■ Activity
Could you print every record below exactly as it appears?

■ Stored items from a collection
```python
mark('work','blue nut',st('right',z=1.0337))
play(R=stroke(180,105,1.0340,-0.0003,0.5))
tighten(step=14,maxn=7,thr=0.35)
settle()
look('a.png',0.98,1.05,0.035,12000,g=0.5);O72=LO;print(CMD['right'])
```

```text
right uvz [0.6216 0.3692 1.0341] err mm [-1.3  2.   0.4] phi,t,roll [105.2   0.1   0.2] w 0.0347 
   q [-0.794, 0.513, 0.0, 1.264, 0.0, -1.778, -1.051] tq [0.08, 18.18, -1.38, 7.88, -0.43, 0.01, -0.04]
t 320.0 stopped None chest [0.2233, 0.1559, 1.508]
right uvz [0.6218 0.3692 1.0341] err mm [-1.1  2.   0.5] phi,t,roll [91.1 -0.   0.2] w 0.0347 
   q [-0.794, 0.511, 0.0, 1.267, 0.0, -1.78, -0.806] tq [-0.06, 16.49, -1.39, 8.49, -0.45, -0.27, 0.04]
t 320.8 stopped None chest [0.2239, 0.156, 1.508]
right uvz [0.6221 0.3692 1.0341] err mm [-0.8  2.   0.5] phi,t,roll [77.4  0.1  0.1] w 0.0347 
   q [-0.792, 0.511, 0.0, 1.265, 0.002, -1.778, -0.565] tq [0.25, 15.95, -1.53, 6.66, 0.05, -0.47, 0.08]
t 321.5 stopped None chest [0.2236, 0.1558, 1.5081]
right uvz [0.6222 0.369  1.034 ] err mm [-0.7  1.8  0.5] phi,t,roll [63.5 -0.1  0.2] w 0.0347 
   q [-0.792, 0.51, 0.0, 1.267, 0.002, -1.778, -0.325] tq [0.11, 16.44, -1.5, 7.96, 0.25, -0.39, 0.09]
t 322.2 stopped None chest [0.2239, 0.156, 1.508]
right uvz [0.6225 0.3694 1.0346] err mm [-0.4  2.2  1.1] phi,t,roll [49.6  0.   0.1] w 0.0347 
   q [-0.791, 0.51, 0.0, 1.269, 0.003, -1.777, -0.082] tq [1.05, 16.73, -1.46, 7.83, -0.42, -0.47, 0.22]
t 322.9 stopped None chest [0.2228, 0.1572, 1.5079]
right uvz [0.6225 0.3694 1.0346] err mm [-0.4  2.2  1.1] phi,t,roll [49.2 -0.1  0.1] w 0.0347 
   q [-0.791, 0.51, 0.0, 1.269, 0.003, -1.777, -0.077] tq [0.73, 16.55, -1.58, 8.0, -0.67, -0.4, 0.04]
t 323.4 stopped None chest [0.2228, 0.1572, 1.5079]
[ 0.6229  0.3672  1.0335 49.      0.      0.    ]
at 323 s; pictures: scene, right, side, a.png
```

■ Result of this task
```python
mark('work','blue nut',st('right',z=1.0337))
play(R=stroke(180,105,1.0340,-0.0003,0.5))
tighten(step=14,maxn=7,thr=0.35)
settle()
look('a.png',0.98,1.05,0.035,12000,g=0.5);O72=LO;print(CMD['right'])
```

```text
right uvz [0.6216 0.3692 1.0341] err mm [-1.3  2.   0.4] phi,t,roll [105.2   0.1   0.2] w 0.0347 
   q [-0.794, 0.513, 0.0, 1.264, 0.0, -1.778, -1.051] tq [0.08, 18.18, -1.38, 7.88, -0.43, 0.01, -0.04]
t 320.0 stopped None chest [0.2233, 0.1559, 1.508]
right uvz [0.6218 0.3692 1.0341] err mm [-1.1  2.   0.5] phi,t,roll [91.1 -0.   0.2] w 0.0347 
   q [-0.794, 0.511, 0.0, 1.267, 0.0, -1.78, -0.806] tq [-0.06, 16.49, -1.39, 8.49, -0.45, -0.27, 0.04]
t 320.8 stopped None chest [0.2239, 0.156, 1.508]
right uvz [0.6221 0.3692 1.0341] err mm [-0.8  2.   0.5] phi,t,roll [77.4  0.1  0.1] w 0.0347 
   q [-0.792, 0.511, 0.0, 1.265, 0.002, -1.778, -0.565] tq [0.25, 15.95, -1.53, 6.66, 0.05, -0.47, 0.08]
t 321.5 stopped None chest [0.2236, 0.1558, 1.5081]
right uvz [0.6222 0.369  1.034 ] err mm [-0.7  1.8  0.5] phi,t,roll [63.5 -0.1  0.2] w 0.0347 
   q [-0.792, 0.51, 0.0, 1.267, 0.002, -1.778, -0.325] tq [0.11, 16.44, -1.5, 7.96, 0.25, -0.39, 0.09]
t 322.2 stopped None chest [0.2239, 0.156, 1.508]
right uvz [0.6225 0.3694 1.0346] err mm [-0.4  2.2  1.1] phi,t,roll [49.6  0.   0.1] w 0.0347 
   q [-0.791, 0.51, 0.0, 1.269, 0.003, -1.777, -0.082] tq [1.05, 16.73, -1.46, 7.83, -0.42, -0.47, 0.22]
t 322.9 stopped None chest [0.2228, 0.1572, 1.5079]
right uvz [0.6225 0.3694 1.0346] err mm [-0.4  2.2  1.1] phi,t,roll [49.2 -0.1  0.1] w 0.0347 
   q [-0.791, 0.51, 0.0, 1.269, 0.003, -1.777, -0.077] tq [0.73, 16.55, -1.58, 8.0, -0.67, -0.4, 0.04]
t 323.4 stopped None chest [0.2228, 0.1572, 1.5079]
[ 0.6229  0.3672  1.0335 49.      0.      0.    ]
at 323 s; pictures: scene, right, side, a.png
```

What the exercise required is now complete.